A alta do petróleo e de outras commodities em meio ao conflito em curso com o Irã levaram os EUA a considerarem medidas emergenciais, como o alívio de sanções sobre o petróleo bruto iraniano e o uso de suas próprias reservas para estabilizar o mercado.

O secretário do Tesouro, Scott Bessent, declarou em entrevista à Fox News Business que o governo de Donald Trump estaria considerando suspender algumas sanções ao petróleo do Irã que já está em trânsito marítimo, uma quantidade que ele estima em cerca de 140 milhões de barris, para injetar imediatamente o produto no mercado global.
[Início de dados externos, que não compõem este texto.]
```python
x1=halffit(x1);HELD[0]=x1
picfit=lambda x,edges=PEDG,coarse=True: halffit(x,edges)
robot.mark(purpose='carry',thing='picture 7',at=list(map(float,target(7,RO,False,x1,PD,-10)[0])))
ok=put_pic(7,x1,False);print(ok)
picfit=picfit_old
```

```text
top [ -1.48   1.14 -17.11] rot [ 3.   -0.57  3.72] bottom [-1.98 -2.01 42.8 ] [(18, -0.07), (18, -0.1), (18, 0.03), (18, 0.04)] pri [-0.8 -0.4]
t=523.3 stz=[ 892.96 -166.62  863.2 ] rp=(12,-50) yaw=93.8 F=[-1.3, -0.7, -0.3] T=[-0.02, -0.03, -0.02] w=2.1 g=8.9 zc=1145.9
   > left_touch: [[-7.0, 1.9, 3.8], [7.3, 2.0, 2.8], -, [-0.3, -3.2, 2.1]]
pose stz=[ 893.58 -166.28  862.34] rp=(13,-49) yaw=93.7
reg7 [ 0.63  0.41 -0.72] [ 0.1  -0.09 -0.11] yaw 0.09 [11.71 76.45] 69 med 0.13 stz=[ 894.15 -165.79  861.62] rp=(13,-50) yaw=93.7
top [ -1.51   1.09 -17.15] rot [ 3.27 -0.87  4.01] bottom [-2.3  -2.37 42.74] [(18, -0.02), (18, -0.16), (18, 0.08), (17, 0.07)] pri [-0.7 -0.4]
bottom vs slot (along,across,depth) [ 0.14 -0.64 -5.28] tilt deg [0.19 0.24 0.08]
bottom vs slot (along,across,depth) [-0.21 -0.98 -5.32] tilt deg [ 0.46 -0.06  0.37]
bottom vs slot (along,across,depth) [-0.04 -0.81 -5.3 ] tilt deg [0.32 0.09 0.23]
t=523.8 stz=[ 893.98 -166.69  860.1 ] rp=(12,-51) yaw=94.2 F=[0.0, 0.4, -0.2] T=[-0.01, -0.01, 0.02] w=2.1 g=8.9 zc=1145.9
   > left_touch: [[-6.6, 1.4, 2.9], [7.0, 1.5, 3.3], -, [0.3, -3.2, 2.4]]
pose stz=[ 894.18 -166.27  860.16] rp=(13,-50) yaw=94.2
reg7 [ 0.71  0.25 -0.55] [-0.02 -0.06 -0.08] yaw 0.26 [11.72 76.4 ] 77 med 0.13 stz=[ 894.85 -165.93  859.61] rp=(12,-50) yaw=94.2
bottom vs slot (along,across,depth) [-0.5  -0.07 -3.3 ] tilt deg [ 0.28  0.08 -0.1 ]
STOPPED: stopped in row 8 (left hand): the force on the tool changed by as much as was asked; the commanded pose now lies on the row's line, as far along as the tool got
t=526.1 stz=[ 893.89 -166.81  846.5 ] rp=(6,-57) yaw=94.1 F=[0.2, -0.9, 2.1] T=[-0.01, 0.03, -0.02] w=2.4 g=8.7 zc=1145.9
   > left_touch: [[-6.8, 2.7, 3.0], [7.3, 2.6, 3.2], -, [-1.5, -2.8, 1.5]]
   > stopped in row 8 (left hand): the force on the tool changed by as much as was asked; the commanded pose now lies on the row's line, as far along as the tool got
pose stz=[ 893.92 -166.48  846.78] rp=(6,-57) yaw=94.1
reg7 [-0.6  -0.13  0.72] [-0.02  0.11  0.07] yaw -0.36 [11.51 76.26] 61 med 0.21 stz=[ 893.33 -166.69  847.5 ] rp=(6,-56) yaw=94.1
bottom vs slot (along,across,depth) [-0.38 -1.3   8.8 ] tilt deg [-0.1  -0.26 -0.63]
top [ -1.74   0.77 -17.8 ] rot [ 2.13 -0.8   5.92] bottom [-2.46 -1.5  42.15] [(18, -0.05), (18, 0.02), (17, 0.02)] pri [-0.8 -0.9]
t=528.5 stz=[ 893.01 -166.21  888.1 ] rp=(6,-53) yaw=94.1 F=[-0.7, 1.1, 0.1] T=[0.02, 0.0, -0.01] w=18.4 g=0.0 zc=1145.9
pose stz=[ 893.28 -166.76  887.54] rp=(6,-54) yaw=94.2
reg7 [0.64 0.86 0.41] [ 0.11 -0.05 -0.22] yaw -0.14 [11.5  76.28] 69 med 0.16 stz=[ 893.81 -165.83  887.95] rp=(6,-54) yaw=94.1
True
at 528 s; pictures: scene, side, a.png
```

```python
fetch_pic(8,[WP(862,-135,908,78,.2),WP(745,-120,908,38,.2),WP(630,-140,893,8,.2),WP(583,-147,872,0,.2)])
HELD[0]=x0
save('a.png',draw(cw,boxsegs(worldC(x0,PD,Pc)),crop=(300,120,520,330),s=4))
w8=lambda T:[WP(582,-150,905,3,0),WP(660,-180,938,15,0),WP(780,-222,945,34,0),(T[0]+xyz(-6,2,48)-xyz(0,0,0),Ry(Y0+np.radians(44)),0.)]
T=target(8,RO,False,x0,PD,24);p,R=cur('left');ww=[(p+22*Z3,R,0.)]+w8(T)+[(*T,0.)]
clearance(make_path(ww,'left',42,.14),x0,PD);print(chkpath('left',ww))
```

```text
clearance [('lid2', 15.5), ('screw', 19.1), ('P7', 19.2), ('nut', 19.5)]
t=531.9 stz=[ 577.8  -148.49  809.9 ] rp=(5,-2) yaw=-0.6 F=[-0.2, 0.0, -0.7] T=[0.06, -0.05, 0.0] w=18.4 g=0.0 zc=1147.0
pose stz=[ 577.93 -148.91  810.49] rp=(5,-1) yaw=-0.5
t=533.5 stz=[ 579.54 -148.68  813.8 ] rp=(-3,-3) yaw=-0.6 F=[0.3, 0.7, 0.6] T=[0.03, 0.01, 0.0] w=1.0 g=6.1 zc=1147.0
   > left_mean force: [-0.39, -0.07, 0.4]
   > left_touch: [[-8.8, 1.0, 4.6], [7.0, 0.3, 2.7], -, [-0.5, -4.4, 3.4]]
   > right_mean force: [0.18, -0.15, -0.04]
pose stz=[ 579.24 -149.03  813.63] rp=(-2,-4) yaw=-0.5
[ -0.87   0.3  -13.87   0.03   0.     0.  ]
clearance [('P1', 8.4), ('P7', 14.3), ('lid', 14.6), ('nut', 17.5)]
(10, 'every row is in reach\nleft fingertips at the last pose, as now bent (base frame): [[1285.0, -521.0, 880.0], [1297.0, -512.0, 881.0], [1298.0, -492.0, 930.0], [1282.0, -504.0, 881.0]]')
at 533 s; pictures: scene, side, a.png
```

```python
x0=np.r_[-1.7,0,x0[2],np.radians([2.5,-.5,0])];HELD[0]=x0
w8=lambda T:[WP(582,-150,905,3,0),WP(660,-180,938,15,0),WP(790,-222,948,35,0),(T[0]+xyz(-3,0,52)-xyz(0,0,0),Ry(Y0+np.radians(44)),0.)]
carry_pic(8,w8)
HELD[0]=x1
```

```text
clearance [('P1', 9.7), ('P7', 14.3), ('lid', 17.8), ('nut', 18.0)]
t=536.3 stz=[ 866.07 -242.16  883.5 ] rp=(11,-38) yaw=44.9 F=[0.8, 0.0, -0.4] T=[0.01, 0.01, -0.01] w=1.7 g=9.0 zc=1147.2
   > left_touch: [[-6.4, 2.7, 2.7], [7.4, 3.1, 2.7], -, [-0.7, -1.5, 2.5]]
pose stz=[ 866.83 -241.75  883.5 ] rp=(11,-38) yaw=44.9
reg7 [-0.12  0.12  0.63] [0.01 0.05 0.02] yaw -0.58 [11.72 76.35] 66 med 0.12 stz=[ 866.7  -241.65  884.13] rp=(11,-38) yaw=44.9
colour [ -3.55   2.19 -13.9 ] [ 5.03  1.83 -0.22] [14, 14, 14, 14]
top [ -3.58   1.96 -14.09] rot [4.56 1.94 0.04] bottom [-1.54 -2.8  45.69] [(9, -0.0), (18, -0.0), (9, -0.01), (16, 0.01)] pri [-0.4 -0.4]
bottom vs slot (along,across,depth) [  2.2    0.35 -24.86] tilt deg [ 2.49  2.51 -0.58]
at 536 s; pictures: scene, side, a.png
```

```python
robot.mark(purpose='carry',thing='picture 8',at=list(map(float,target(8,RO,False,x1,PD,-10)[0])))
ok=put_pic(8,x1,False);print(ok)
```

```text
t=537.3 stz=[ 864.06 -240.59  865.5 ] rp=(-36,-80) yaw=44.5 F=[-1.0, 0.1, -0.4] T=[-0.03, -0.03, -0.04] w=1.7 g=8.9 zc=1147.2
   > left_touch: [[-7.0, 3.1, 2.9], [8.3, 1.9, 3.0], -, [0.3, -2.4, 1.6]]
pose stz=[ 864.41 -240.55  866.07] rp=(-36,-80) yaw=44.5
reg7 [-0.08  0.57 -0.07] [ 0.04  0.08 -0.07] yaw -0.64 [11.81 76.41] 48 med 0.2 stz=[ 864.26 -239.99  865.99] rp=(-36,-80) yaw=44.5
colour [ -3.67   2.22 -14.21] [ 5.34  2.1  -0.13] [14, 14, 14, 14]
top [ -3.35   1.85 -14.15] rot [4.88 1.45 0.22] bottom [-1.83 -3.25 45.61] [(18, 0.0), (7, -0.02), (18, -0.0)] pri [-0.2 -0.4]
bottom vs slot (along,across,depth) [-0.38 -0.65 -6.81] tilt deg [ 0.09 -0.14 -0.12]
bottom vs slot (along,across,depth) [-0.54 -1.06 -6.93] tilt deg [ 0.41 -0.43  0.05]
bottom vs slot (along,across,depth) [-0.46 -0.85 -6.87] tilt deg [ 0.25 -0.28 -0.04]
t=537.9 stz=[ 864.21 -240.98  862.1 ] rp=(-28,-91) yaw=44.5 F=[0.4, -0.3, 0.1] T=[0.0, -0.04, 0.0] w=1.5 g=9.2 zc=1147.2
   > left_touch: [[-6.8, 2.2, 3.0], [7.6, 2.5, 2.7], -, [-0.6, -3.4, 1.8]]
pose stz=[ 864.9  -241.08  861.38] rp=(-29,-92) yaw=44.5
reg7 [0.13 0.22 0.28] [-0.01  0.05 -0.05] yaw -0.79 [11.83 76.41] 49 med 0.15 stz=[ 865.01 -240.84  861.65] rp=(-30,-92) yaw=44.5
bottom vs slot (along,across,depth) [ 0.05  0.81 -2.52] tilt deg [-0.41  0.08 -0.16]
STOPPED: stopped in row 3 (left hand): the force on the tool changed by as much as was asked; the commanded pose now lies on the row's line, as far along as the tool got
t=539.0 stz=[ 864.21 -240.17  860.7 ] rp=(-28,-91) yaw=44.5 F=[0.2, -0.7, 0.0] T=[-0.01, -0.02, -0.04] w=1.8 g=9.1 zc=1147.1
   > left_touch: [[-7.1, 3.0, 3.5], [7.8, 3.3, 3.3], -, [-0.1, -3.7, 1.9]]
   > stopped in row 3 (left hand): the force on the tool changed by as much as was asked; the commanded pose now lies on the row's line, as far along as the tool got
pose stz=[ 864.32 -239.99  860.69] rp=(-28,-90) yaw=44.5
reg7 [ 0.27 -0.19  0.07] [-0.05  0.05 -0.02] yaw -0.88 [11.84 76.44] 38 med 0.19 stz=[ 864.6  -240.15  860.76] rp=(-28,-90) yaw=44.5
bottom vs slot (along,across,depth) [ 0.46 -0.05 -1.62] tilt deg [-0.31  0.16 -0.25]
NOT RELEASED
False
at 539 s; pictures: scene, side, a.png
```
"Essencialmente, usaremos barris de petróleo iranianos contra os próprios iranianos para manter os preços baixos pelos próximos 10 a 14 dias, enquanto continuamos esta campanha", disse Bessent, que alegou que o Executivo dos EUA tem "muitas alavancas" e ferramentas adicionais para estabilizar a economia.

A avaliação surge em um momento em que o tráfego no Estreito de Ormuz - por onde passa um quinto do abastecimento mundial de petróleo e gás natural - permanece praticamente paralisado devido a ataques e ameaças do Irã.

Além do uso do petróleo bruto iraniano, os EUA cogitam usar recursos de sua própria reserva estratégica para conter a alta no setor energético.